Antoninho Marmo Trevisan
Trevisan Auditores
Rio de Janeiro, 8 de abril de 2002
Prezado Antoninho,
Foi com tristeza e decepção que li a “carta ao leitor”, intitulada
“Contadores e auditores na guilhotina”, no número mais recente (n. 163, ano XV)
da sua Revista Trevisan, que recebo regularmente por gentileza, ou por
descuido. O texto começa como se segue:
“Certa feita, um ex-presidente do Banco Central
acusou os contabilistas de serem responsáveis pela inflação no Brasil.
Desconhecendo a essência e a aplicação nos negócios do princípio das partidas
dobradas ... dizia ele que o tal princípio contábil levava ingênuos deputados a
votarem um orçamento público que acreditavam prudente. E mais, induzia a mídia
a crer que não se operava com déficits e que o orçamento era equilibrado”

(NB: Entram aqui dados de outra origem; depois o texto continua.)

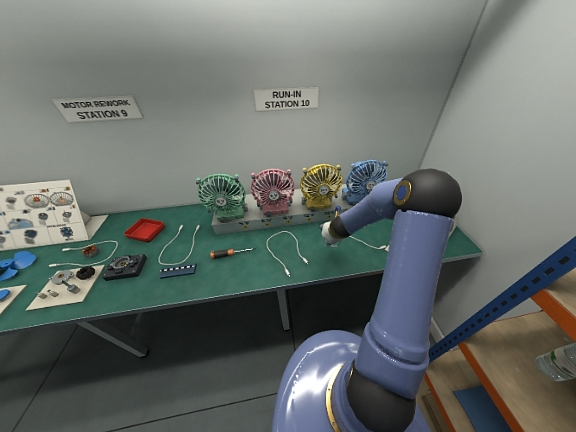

Tive de recorrer a arquivos para recuperar um artigo meu (“Abaixo a
repressão fiscal”), escrito para o Estadão em 4 de abril de 1999, 3 anos
atrás (em anexo, para recordar, com o trecho que lhe incomodou em itálicos)
que provocou um artigo seu para a Carta Capital na
edição de 28 de abril de 1999, intitulado "Luca Paciolo e Gustavo
Franco". Eu mesmo escrevi não apenas uma, mas duas respostas para a Carta
Capital, um delas anexa, “Trevisan e o déficit orçamentário”, originalmente de
2 de agosto de 1999, está reproduzida adiante.
Eu
estou com dificuldades para acreditar que de nosso diálogo, ou “polêmica”, de 3
anos atrás, não tenha lhe servido para coisa alguma. Apenas desta forma eu
compreenderia o trecho acima. Vejo que de nada adiantou dialogar, explicar e
argumentar. Que tolice dizer que acusei os contabilistas pela inflação ! Que
tolice me acusar de desconhecer partidas dobradas ! Francamente, admito que o
amigo possa acreditar ter idéias melhores que as minhas no campo econômico, ou
cambial, é seu direito, mas tomar-me como ignorante diante de seus leitores é
ofensivo e indigno da sua inteligência.
Minha
decepção é ainda maior pois enganei-me redondamente ao achar que havíamos,
afinal, chegado a um consenso. Nossa “polêmica” acabou com festejos recíprocos,
e agora vejo agora que era falso seu aparente convencimento, e que sua falta de
vontade de continuar debatendo não era sintoma de esgotamento do assunto, ou
convergência de pontos de vista, mas da sua absoluta incapacidade de seguir
argumentando. Não é tão sério perder uma discussão, ver-se forçado a reconhecer
um erro, como lhe aconteceu, pois acontece com qualquer pessoa que disponha de
opinião e caráter. Lamentável mesmo é fingir-se indiferente ou desinteressado,
sair de fininho de um debate perdido para, 3 anos depois, voltar ao assunto
pelas costas.
Lembro-me que, na ocasião, um de seus argumentos era o de que seus
colegas contabilistas estavam ofendidos com meu artigo e que sua postura era
apenas para responder a este seu público específico. Pois bem, posso sentir o
mesmo problema agora: uma gracinha sem graça, e sem fundamento na Verdade, a
fim de divertir seus amigos contabilistas. Não é digno de sua estatura
profissional fazer proselitismo faltando respeito com a Verdade e comigo
pessoalmente.
Como não estou preocupado com seu público e não me
interessa prosseguir esse nosso diálogo de surdos em nenhum outro foro, apenas
escrevo para registrar que não passou desapercebida a desfeita. Os poucos
amigos comuns, todavia, pessoas que trabalharam conosco e que têm condições de
olhar os dois lados, estes eu acho que devem se interessar por este diálogo.
Para estes remeto cópias dessa tertúlia, para seu divertimento ou consternação.